Did you step through the code to make sure it functions as you intended? Per the datasheet, are you generating the correct bytes to read and write registers?

Have you verified the timing is accurate with an oscilloscope or a logic analyzer?

Have you verified the voltages on the ADC input pins are valid, within specification, and do not droop when the ADC is running?

Have you verified that the PIC is configured correctly (GPIOs are selected as needed, the correct SPI peripheral is selected if there is more than one, etc.)?

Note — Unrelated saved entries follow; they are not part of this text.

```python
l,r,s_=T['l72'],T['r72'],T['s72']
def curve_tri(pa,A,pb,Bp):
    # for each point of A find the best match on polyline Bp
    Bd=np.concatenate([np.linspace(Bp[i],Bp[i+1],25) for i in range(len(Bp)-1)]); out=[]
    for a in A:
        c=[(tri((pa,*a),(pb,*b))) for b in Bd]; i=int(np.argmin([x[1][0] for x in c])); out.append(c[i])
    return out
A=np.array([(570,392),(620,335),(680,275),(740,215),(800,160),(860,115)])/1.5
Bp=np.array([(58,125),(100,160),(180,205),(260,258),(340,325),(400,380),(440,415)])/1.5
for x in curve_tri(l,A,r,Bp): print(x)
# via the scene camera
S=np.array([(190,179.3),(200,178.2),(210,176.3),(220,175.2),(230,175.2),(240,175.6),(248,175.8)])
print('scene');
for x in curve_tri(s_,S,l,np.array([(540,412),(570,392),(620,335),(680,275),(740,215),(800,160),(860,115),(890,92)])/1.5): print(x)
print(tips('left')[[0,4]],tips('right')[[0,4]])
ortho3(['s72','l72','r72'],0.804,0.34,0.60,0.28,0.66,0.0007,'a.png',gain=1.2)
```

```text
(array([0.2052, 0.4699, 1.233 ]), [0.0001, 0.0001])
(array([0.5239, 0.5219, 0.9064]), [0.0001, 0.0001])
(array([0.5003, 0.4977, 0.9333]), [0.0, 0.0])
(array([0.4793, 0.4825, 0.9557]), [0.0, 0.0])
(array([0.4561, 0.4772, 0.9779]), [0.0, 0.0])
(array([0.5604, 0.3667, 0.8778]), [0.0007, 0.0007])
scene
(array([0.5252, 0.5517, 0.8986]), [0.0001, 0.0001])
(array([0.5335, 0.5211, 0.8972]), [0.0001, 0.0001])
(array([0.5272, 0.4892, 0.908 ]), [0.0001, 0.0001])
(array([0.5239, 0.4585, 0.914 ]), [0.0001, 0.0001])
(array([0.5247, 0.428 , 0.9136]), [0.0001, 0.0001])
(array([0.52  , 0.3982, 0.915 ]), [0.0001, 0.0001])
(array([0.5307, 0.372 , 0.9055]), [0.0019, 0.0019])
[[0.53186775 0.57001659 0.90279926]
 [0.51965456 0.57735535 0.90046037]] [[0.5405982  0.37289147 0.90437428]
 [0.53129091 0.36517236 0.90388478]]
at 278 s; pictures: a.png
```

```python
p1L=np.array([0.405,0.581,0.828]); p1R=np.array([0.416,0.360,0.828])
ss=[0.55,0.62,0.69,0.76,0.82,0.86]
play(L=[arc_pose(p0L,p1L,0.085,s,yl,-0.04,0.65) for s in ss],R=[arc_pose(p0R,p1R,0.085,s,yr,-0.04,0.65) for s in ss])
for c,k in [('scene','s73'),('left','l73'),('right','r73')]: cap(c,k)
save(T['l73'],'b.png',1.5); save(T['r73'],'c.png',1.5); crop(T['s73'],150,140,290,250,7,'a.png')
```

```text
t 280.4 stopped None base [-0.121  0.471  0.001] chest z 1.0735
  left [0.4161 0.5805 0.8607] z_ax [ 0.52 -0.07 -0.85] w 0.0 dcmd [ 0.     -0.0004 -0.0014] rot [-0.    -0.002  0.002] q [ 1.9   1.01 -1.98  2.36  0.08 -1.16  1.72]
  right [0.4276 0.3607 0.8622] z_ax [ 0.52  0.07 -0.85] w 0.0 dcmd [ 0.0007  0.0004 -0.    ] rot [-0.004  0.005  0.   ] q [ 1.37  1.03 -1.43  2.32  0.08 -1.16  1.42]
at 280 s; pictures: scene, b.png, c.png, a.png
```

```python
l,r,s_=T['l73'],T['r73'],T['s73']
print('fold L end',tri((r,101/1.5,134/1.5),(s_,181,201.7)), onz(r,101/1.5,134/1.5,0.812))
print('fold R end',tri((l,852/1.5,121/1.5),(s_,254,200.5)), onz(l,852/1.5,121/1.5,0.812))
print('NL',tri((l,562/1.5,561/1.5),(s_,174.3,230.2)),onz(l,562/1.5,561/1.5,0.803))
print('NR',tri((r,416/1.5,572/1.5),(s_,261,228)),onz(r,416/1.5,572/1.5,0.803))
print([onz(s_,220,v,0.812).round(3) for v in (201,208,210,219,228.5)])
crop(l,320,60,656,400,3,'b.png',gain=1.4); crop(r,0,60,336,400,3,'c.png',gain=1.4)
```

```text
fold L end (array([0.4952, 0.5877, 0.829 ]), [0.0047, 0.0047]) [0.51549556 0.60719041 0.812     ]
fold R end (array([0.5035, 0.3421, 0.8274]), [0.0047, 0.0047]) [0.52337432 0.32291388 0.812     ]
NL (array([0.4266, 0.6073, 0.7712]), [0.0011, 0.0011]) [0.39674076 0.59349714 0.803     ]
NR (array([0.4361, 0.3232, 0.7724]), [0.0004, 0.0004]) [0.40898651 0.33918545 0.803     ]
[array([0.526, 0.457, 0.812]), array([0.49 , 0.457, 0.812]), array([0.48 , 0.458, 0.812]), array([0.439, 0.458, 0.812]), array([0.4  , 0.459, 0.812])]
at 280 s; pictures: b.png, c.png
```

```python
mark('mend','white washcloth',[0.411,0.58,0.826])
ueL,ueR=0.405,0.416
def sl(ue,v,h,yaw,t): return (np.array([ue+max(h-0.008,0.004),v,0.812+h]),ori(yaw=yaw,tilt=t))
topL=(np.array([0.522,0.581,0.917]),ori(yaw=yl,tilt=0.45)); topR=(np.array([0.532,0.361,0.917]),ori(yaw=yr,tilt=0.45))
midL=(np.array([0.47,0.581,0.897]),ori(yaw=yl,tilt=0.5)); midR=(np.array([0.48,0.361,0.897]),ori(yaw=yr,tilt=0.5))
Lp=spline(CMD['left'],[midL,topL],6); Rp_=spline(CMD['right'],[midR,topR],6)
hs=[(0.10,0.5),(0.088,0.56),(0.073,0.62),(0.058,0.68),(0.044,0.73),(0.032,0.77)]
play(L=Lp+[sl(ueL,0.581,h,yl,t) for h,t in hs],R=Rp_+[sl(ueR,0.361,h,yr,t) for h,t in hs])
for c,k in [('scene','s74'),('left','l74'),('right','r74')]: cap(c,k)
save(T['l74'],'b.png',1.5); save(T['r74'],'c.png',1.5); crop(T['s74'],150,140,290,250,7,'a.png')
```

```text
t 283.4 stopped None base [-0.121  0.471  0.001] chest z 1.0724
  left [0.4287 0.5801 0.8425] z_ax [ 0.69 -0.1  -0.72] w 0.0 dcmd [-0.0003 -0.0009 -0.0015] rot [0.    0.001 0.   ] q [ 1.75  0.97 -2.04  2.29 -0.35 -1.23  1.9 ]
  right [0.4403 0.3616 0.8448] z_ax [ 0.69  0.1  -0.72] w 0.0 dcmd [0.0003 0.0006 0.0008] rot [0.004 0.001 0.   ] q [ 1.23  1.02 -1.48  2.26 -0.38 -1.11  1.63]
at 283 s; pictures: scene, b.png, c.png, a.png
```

Until you check on all of these potential issues, I cannot help you further. There are just too many unknowns at this point, and I need you to help verify them before continuing with support. Please read the LMP90100 datasheet carefully and make sure your system follows the specs and requirements outlined in this document.

Please let me know what you discover after completing / verifying all of these tasks.

-Bryan

Hi Brayn,

1-Correct codes have been created by referencing the data sheet and sample codes.

2-As the clock signal is triggered, data is exchanged from MISO and MOSI.

3-At the moment, I'm just trying to read and write data to the register values. That's why I haven't looked at the ADC pins yet. The power values ​​coming to the LMP90100 provide the necessary conditions.

4-All the configurations of the PIC are correct and I am sure that the PIC is working. Because the SD card performs the SPI communication, the led blink application and the oled display application. Also, I use a different SPI module of the PIC for the SD card.